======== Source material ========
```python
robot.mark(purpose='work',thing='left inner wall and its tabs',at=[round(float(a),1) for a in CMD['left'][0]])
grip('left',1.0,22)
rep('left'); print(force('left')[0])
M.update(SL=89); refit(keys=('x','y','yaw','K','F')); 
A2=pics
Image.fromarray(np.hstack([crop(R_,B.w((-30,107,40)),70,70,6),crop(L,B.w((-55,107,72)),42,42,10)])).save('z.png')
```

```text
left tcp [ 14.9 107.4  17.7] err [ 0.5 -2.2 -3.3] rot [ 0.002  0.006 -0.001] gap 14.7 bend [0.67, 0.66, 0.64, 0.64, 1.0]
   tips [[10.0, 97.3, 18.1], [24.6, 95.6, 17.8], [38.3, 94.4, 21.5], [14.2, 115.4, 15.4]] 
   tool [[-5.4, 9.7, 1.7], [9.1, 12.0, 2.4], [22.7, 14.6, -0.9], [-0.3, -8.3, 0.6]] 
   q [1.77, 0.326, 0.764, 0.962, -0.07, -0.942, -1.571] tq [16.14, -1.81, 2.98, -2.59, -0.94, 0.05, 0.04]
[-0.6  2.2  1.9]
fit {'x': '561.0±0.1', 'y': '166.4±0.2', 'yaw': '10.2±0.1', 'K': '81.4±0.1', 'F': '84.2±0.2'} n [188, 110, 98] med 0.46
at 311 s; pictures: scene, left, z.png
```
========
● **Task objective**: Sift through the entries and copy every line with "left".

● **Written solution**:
robot.mark(purpose='work',thing='left inner wall and its tabs',at=[round(float(a),1) for a in CMD['left'][0]])
grip('left',1.0,22)
rep('left'); print(force('left')[0])
left tcp [ 14.9 107.4  17.7] err [ 0.5 -2.2 -3.3] rot [ 0.002  0.006 -0.001] gap 14.7 bend [0.67, 0.66, 0.64, 0.64, 1.0]
at 311 s; pictures: scene, left, z.png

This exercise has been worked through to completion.